Consider the function$$f(z)=\frac{e^{ibz}}{e^{az}-1}$$

Use a rectangle in the first quadrant with height $\displaystyle 2\pi i/a$ with quarter circle indents around $2\pi i/a$ and $0$.

There will be 6 portions to put together:

$$I_{1}+I_{2}+I_{3}+I_{4}+I_{5}+I_{6}=0........(1)$$

The integral can be set to 0 because there are no poles inside the contour.

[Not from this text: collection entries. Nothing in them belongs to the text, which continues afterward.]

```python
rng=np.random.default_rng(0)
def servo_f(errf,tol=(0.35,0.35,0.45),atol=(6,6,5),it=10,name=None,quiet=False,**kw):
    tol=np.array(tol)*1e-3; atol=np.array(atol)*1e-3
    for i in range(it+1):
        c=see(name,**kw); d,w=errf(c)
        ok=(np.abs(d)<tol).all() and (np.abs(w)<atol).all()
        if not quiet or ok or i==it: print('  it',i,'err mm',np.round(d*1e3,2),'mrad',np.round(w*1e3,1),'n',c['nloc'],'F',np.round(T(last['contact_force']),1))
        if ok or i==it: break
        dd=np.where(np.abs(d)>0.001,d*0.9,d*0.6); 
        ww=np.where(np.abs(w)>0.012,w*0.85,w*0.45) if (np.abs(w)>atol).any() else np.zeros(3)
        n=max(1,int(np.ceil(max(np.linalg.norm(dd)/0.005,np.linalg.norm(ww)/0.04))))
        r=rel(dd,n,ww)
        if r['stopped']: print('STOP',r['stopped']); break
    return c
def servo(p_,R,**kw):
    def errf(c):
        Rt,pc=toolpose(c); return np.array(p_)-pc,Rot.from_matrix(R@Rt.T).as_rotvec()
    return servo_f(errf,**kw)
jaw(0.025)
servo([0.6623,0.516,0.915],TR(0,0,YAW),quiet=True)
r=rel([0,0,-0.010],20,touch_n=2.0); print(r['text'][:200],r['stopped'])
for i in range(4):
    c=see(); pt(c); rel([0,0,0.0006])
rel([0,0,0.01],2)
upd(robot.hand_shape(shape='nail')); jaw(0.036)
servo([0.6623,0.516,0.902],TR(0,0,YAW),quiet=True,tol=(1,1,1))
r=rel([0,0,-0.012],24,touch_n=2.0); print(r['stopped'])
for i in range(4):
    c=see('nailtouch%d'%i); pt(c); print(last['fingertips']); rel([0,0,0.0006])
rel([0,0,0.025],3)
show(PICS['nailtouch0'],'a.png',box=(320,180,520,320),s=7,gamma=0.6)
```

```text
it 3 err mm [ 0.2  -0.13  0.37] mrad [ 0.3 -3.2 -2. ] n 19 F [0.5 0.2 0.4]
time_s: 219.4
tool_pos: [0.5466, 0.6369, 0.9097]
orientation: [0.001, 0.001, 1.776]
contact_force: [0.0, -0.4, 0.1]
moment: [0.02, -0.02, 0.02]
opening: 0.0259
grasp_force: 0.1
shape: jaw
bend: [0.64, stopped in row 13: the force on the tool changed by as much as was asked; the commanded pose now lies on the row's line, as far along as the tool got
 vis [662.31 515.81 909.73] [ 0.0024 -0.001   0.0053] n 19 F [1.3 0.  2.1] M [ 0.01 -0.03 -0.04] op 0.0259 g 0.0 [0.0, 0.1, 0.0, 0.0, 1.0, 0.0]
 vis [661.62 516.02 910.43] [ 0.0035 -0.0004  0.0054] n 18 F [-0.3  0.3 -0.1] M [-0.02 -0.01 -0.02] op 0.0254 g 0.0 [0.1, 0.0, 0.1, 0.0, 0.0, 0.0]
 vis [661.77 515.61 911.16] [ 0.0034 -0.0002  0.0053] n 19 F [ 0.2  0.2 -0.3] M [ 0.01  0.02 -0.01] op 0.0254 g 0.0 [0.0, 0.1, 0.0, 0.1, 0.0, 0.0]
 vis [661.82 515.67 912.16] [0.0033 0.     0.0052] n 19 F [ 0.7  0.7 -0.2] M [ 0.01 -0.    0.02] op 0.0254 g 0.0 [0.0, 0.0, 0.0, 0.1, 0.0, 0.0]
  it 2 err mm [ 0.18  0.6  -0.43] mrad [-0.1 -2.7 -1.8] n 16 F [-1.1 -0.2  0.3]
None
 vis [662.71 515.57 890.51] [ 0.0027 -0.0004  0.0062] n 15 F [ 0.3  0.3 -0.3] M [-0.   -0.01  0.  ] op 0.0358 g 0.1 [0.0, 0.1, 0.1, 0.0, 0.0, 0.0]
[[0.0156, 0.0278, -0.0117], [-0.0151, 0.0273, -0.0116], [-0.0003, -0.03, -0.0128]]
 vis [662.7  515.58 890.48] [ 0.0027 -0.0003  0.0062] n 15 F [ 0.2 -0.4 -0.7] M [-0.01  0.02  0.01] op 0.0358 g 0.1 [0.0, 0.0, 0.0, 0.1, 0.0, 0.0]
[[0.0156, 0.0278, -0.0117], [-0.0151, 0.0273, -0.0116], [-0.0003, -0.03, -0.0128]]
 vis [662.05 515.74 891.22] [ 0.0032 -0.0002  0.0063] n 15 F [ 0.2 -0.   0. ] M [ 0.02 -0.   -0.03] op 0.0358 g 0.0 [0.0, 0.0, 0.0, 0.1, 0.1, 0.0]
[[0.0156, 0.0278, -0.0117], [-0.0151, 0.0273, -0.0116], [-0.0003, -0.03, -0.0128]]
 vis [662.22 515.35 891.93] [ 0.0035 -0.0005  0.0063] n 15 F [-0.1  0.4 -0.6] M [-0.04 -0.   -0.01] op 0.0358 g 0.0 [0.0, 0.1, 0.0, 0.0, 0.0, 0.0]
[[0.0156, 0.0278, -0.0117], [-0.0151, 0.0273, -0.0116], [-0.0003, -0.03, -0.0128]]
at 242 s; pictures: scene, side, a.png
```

Along bottom horizontal on x axis: $$I_{1}=\int_{\epsilon}^{R}\frac{e^{ibx}}{e^{ax}-1}dx$$

up right vertical side:

$$\left|\frac{e^{ibR}}{e^{aR}-1}\right|\to 0, \;\ as \;\ R\to \infty$$

$$I_{2}=0$$

along top horizontal: $$I_{3}=-\int_{\epsilon}^{R}\frac{e^{ib(x+2\pi i/a)}}{e^{a(x+2\pi i/a)}-1}dx=-e^{-2\pi b/a}\int_{\epsilon}^{r}\frac{e^{ibx}}{e^{ax}-1}dx$$

top quarter circle around indent at $2\pi i/a$,

where x varies from

$(\epsilon, \epsilon+\frac{2\pi i}{a})$ to $(0,\frac{2\pi i}{a}-\frac{2\pi i}{a}\epsilon)$

$$I_{4}=\frac{-\pi i}{2}Res\left(f(z), \frac{2\pi a}{b}\right)=\frac{-\pi i}{2}\cdot \frac{e^{ib(2\pi i/a)}}{ae^{a(2\pi i/a)}}=\frac{-\pi i}{2a}e^{-2\pi b/a}$$

Down left vertical side. parameterize with $\displaystyle z=iy, \;\ dz=idy$

$$I_{5}=-i\int_{\epsilon}^{2\pi/a}\frac{e^{-by}}{e^{ayi}-1}dy$$

Quarter circle indent around the origin with x varying from $\displaystyle (0,i\epsilon)$ to $\displaystyle (\epsilon, 0)$.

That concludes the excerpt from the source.